I go out and run the track. It’s really hard. Walking slow (LyC) is hard. Walking 10 min/km is easy. Not speeding up when I see a transition coming is hard. Running at 8 min/km is really hard. Stopping instantaneously is really hard -- it’s very natural to slow down gradually, but that makes the absorption lines too broad. Trusting that I got the lines in the correct place is difficult. Also people think I look like a plum when I run and stop abbruptly on a chalk line.

I run a few tries and go home.


8. Results

I load the data into both Strava and Garmin connect but these apps are so… not orientated for UV spectroscopists that they don’t capture the essence. By which I mean they oversmooth the data and don’t give me control over the axis limits.. (Figure 4.)

Figure 4. The spectra of run number 2, as displayed by Garmin (upper) and Strava (lower).

Features are visible, but but the tools used by runners are clearly not appropriate for this. Garmin's just looks terribly scaled, but you can see the LyA, the break at LyB, and the absorption lines. Strava's looks a slitless spectrograph, and we see broad features only. Damnit.. we can do better than this.

I download the GPX files and crack them open by hand and plot them using python. It's easier than I thought to parse the XML, because obviously somebody has already done this in python. There is a nice package called gpxpy that takes care of the reading the GPX, and if you grab constants.R_earth from astropy then the rest is easy. I smooth the data with a 1 second Gaussian kernel (3 m at 6 min/km).

Results, both uncalibrated data (in m) and calibrated (applying the dispersion solution above), are shown in Figure 5. (Somehow these apps also report instantaneous power output which has the same dimension as luminosity, so I'm going to claim that the y-axis is already calibrated.)

Figure 5. Uncalibrated (upper) and calibrated (lower) spectra of star-forming galaxies, with main features identified. Run 1 is shown to the left, and run 2 to the right.
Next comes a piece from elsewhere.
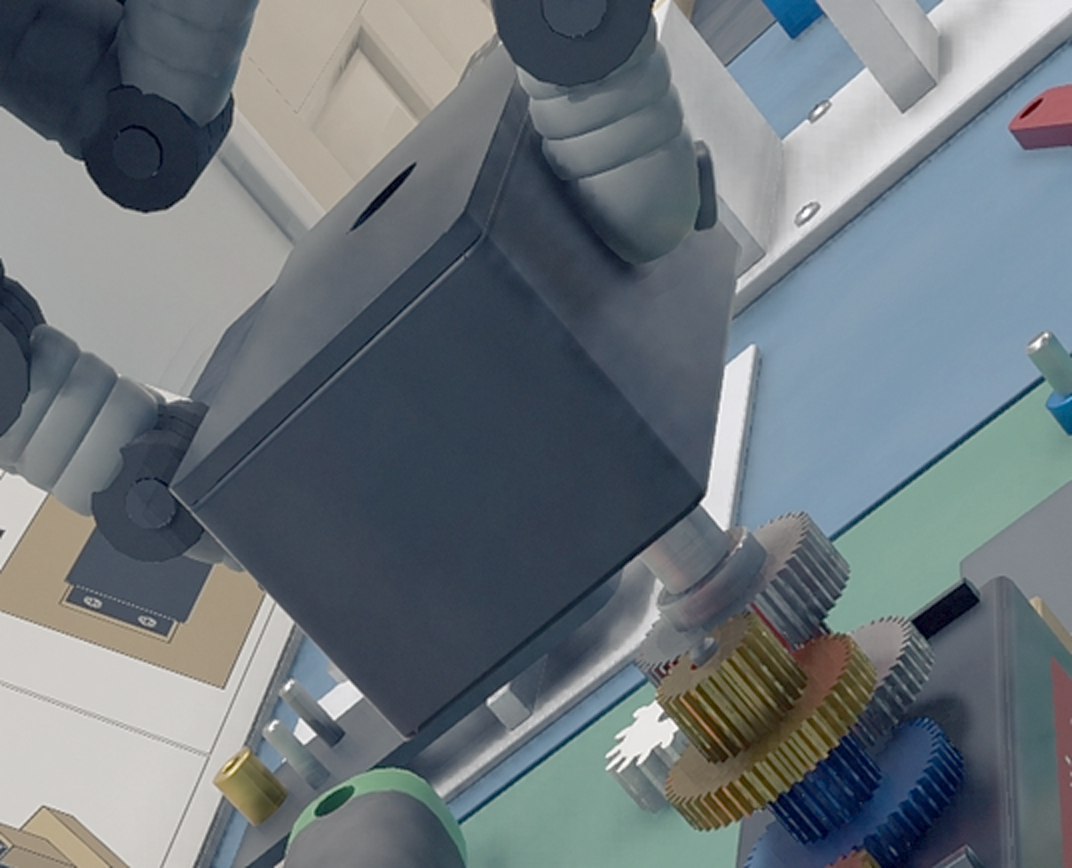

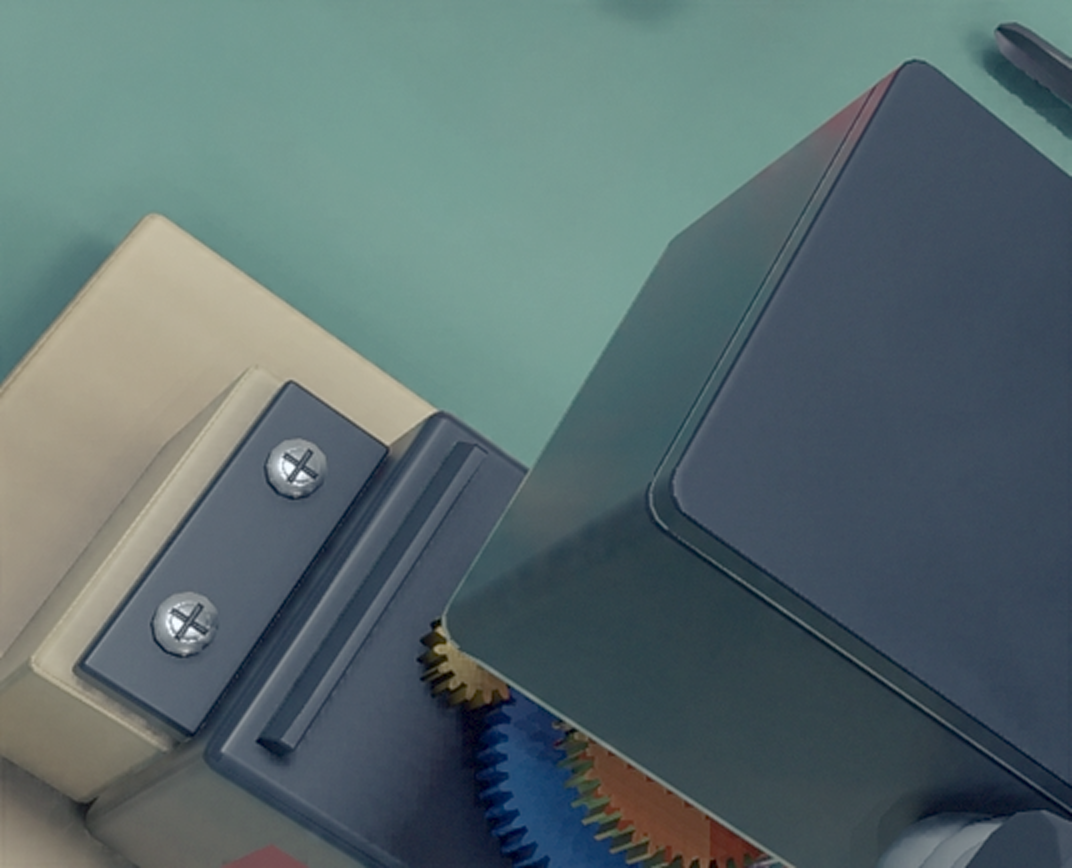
This is much better than I thought -- It looks like IUE data! Run 2 gets the absorption lines better (at least more uniform), but Run 1 seems to get the breaks looking a bit more realistic. Low amplitude breaks from the IGM are visible at Ly-alpha and Ly-beta (especially in run 1), but there is more LyC emission than I expected (it's hard to walk at 15-18 min/km!). Resonance absorption lines are also clear, especially in Run 2. I am very pleased with the Ly-alpha line: its P Cygni shape is clear (especially in run 2) and the asymmetry on the red side is also very clear. The equivalent widht is higher than I expected: that burst of speed was apparently good enough (I guess I'm used only to looking at over-smoothed data in Garmin), and I come out of it to a higher continuum level than at shorter wavelengths.


9. Future perspectives and lessons learned

There are as many wavelength regions as you like to experiment with: I haven’t played with optical through radio on the redder side. Going bluer, perhaps the X-ray would be cool? You could put the x-axis in frequency, and the y-axis in f-lambda, f-nu, or nu.f-nu.

And of course you don’t have to put wavel./frequency/energy on the x-axis, and you could do time series stuff. I dunno. Pulsars, supernova light curves, transiting exoplanets, whatever you like.

I have learned that I can produce an IUE-quality spectrum of a galaxy in about 1-hour, which to order-of-magnitude is the same as the exposure time. That’s enough for me.

Before anybody says I can enhance the SNR by doing it 100 times and stacking… no.